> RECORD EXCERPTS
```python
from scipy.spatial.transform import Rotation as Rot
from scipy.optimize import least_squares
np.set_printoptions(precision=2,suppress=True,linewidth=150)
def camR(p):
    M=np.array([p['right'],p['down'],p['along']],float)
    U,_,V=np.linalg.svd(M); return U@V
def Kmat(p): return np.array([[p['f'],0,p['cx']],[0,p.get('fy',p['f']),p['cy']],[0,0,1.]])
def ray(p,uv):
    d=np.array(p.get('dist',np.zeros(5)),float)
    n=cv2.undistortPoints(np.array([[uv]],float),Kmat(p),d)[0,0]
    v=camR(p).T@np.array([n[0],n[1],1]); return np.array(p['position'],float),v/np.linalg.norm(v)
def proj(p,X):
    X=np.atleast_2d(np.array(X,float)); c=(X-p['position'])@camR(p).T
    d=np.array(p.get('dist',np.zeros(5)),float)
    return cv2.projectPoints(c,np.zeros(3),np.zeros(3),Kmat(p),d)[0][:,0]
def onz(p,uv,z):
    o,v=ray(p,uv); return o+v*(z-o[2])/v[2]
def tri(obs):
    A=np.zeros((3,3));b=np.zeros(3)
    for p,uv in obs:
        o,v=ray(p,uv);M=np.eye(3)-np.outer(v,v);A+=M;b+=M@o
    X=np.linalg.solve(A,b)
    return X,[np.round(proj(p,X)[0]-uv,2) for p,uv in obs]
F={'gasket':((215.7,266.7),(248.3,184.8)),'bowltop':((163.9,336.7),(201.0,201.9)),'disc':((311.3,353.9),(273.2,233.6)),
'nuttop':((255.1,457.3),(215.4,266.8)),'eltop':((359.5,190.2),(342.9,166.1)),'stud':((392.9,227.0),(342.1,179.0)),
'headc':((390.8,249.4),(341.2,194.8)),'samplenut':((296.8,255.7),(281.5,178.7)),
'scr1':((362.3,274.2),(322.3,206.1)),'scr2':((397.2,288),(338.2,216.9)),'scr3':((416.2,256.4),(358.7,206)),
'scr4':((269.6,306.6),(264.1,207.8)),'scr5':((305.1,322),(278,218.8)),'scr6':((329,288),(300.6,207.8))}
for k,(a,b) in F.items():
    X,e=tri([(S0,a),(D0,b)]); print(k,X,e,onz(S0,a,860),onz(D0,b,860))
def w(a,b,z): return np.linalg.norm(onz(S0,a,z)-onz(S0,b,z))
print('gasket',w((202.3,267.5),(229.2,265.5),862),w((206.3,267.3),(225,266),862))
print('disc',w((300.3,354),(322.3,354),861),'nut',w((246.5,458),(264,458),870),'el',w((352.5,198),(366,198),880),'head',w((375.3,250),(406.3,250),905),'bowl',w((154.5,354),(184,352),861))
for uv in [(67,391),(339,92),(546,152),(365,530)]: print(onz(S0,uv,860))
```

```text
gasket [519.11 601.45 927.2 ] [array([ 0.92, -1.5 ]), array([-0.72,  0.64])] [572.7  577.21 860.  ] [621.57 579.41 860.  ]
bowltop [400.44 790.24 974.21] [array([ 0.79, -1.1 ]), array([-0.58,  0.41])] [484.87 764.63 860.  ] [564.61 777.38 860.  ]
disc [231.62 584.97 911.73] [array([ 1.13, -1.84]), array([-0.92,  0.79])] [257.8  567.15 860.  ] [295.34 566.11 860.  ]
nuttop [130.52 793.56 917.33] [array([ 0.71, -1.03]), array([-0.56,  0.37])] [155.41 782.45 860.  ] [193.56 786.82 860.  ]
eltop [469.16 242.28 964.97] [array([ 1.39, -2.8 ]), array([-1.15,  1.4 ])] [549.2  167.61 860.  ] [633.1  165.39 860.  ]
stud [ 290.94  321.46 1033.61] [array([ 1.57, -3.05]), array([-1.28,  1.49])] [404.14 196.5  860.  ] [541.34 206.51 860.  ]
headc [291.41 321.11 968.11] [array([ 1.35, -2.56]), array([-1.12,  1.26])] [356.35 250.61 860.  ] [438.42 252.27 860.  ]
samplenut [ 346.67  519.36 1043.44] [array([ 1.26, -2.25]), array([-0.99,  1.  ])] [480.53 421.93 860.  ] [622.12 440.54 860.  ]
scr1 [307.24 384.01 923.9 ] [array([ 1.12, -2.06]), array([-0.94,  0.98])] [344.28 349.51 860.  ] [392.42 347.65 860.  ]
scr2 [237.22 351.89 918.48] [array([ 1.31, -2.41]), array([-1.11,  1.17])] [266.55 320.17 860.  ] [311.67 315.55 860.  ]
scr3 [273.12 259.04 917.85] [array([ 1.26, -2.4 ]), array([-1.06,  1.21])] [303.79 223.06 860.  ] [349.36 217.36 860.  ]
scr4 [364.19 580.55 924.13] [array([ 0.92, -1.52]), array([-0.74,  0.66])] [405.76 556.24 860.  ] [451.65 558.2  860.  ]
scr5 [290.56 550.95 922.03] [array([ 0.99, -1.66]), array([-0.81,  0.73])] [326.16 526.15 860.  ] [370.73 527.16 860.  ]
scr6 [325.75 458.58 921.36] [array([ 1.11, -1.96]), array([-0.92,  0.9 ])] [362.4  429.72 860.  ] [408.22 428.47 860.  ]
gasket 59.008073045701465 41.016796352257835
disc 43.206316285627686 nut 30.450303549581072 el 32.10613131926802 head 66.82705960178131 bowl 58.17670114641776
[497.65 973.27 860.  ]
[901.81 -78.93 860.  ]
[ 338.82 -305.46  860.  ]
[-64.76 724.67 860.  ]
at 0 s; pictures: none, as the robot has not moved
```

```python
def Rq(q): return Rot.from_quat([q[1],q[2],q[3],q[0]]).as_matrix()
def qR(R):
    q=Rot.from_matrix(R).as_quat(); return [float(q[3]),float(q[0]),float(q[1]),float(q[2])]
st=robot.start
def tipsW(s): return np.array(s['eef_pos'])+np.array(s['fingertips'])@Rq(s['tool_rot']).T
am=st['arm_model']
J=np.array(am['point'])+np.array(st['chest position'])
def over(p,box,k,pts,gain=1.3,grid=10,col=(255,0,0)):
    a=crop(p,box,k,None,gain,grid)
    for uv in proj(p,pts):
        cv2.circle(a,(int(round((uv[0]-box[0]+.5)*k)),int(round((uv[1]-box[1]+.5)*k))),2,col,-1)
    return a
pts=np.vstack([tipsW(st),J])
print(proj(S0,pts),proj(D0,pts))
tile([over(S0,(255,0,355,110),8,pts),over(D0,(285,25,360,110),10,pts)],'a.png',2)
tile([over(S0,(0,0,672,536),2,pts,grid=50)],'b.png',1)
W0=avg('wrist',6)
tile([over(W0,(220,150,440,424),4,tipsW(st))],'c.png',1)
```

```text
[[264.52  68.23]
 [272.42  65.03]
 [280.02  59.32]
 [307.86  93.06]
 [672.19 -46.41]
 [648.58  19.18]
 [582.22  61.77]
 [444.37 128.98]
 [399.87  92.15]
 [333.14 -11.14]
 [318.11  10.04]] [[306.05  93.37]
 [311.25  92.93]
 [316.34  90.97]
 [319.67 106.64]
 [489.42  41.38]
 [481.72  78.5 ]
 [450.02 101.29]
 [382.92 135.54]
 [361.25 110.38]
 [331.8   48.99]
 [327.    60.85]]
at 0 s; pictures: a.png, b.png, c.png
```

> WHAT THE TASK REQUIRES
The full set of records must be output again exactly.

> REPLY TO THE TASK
```python
from scipy.spatial.transform import Rotation as Rot
from scipy.optimize import least_squares
np.set_printoptions(precision=2,suppress=True,linewidth=150)
def camR(p):
    M=np.array([p['right'],p['down'],p['along']],float)
    U,_,V=np.linalg.svd(M); return U@V
def Kmat(p): return np.array([[p['f'],0,p['cx']],[0,p.get('fy',p['f']),p['cy']],[0,0,1.]])
def ray(p,uv):
    d=np.array(p.get('dist',np.zeros(5)),float)
    n=cv2.undistortPoints(np.array([[uv]],float),Kmat(p),d)[0,0]
    v=camR(p).T@np.array([n[0],n[1],1]); return np.array(p['position'],float),v/np.linalg.norm(v)
def proj(p,X):
    X=np.atleast_2d(np.array(X,float)); c=(X-p['position'])@camR(p).T
    d=np.array(p.get('dist',np.zeros(5)),float)
    return cv2.projectPoints(c,np.zeros(3),np.zeros(3),Kmat(p),d)[0][:,0]
def onz(p,uv,z):
    o,v=ray(p,uv); return o+v*(z-o[2])/v[2]
def tri(obs):
    A=np.zeros((3,3));b=np.zeros(3)
    for p,uv in obs:
        o,v=ray(p,uv);M=np.eye(3)-np.outer(v,v);A+=M;b+=M@o
    X=np.linalg.solve(A,b)
    return X,[np.round(proj(p,X)[0]-uv,2) for p,uv in obs]
F={'gasket':((215.7,266.7),(248.3,184.8)),'bowltop':((163.9,336.7),(201.0,201.9)),'disc':((311.3,353.9),(273.2,233.6)),
'nuttop':((255.1,457.3),(215.4,266.8)),'eltop':((359.5,190.2),(342.9,166.1)),'stud':((392.9,227.0),(342.1,179.0)),
'headc':((390.8,249.4),(341.2,194.8)),'samplenut':((296.8,255.7),(281.5,178.7)),
'scr1':((362.3,274.2),(322.3,206.1)),'scr2':((397.2,288),(338.2,216.9)),'scr3':((416.2,256.4),(358.7,206)),
'scr4':((269.6,306.6),(264.1,207.8)),'scr5':((305.1,322),(278,218.8)),'scr6':((329,288),(300.6,207.8))}
for k,(a,b) in F.items():
    X,e=tri([(S0,a),(D0,b)]); print(k,X,e,onz(S0,a,860),onz(D0,b,860))
def w(a,b,z): return np.linalg.norm(onz(S0,a,z)-onz(S0,b,z))
print('gasket',w((202.3,267.5),(229.2,265.5),862),w((206.3,267.3),(225,266),862))
print('disc',w((300.3,354),(322.3,354),861),'nut',w((246.5,458),(264,458),870),'el',w((352.5,198),(366,198),880),'head',w((375.3,250),(406.3,250),905),'bowl',w((154.5,354),(184,352),861))
for uv in [(67,391),(339,92),(546,152),(365,530)]: print(onz(S0,uv,860))
```

```text
gasket [519.11 601.45 927.2 ] [array([ 0.92, -1.5 ]), array([-0.72,  0.64])] [572.7  577.21 860.  ] [621.57 579.41 860.  ]
bowltop [400.44 790.24 974.21] [array([ 0.79, -1.1 ]), array([-0.58,  0.41])] [484.87 764.63 860.  ] [564.61 777.38 860.  ]
disc [231.62 584.97 911.73] [array([ 1.13, -1.84]), array([-0.92,  0.79])] [257.8  567.15 860.  ] [295.34 566.11 860.  ]
nuttop [130.52 793.56 917.33] [array([ 0.71, -1.03]), array([-0.56,  0.37])] [155.41 782.45 860.  ] [193.56 786.82 860.  ]
eltop [469.16 242.28 964.97] [array([ 1.39, -2.8 ]), array([-1.15,  1.4 ])] [549.2  167.61 860.  ] [633.1  165.39 860.  ]
stud [ 290.94  321.46 1033.61] [array([ 1.57, -3.05]), array([-1.28,  1.49])] [404.14 196.5  860.  ] [541.34 206.51 860.  ]
headc [291.41 321.11 968.11] [array([ 1.35, -2.56]), array([-1.12,  1.26])] [356.35 250.61 860.  ] [438.42 252.27 860.  ]
samplenut [ 346.67  519.36 1043.44] [array([ 1.26, -2.25]), array([-0.99,  1.  ])] [480.53 421.93 860.  ] [622.12 440.54 860.  ]
scr1 [307.24 384.01 923.9 ] [array([ 1.12, -2.06]), array([-0.94,  0.98])] [344.28 349.51 860.  ] [392.42 347.65 860.  ]
scr2 [237.22 351.89 918.48] [array([ 1.31, -2.41]), array([-1.11,  1.17])] [266.55 320.17 860.  ] [311.67 315.55 860.  ]
scr3 [273.12 259.04 917.85] [array([ 1.26, -2.4 ]), array([-1.06,  1.21])] [303.79 223.06 860.  ] [349.36 217.36 860.  ]
scr4 [364.19 580.55 924.13] [array([ 0.92, -1.52]), array([-0.74,  0.66])] [405.76 556.24 860.  ] [451.65 558.2  860.  ]
scr5 [290.56 550.95 922.03] [array([ 0.99, -1.66]), array([-0.81,  0.73])] [326.16 526.15 860.  ] [370.73 527.16 860.  ]
scr6 [325.75 458.58 921.36] [array([ 1.11, -1.96]), array([-0.92,  0.9 ])] [362.4  429.72 860.  ] [408.22 428.47 860.  ]
gasket 59.008073045701465 41.016796352257835
disc 43.206316285627686 nut 30.450303549581072 el 32.10613131926802 head 66.82705960178131 bowl 58.17670114641776
[497.65 973.27 860.  ]
[901.81 -78.93 860.  ]
[ 338.82 -305.46  860.  ]
[-64.76 724.67 860.  ]
at 0 s; pictures: none, as the robot has not moved
```

```python
def Rq(q): return Rot.from_quat([q[1],q[2],q[3],q[0]]).as_matrix()
def qR(R):
    q=Rot.from_matrix(R).as_quat(); return [float(q[3]),float(q[0]),float(q[1]),float(q[2])]
st=robot.start
def tipsW(s): return np.array(s['eef_pos'])+np.array(s['fingertips'])@Rq(s['tool_rot']).T
am=st['arm_model']
J=np.array(am['point'])+np.array(st['chest position'])
def over(p,box,k,pts,gain=1.3,grid=10,col=(255,0,0)):
    a=crop(p,box,k,None,gain,grid)
    for uv in proj(p,pts):
        cv2.circle(a,(int(round((uv[0]-box[0]+.5)*k)),int(round((uv[1]-box[1]+.5)*k))),2,col,-1)
    return a
pts=np.vstack([tipsW(st),J])
print(proj(S0,pts),proj(D0,pts))
tile([over(S0,(255,0,355,110),8,pts),over(D0,(285,25,360,110),10,pts)],'a.png',2)
tile([over(S0,(0,0,672,536),2,pts,grid=50)],'b.png',1)
W0=avg('wrist',6)
tile([over(W0,(220,150,440,424),4,tipsW(st))],'c.png',1)
```

```text
[[264.52  68.23]
 [272.42  65.03]
 [280.02  59.32]
 [307.86  93.06]
 [672.19 -46.41]
 [648.58  19.18]
 [582.22  61.77]
 [444.37 128.98]
 [399.87  92.15]
 [333.14 -11.14]
 [318.11  10.04]] [[306.05  93.37]
 [311.25  92.93]
 [316.34  90.97]
 [319.67 106.64]
 [489.42  41.38]
 [481.72  78.5 ]
 [450.02 101.29]
 [382.92 135.54]
 [361.25 110.38]
 [331.8   48.99]
 [327.    60.85]]
at 0 s; pictures: a.png, b.png, c.png
```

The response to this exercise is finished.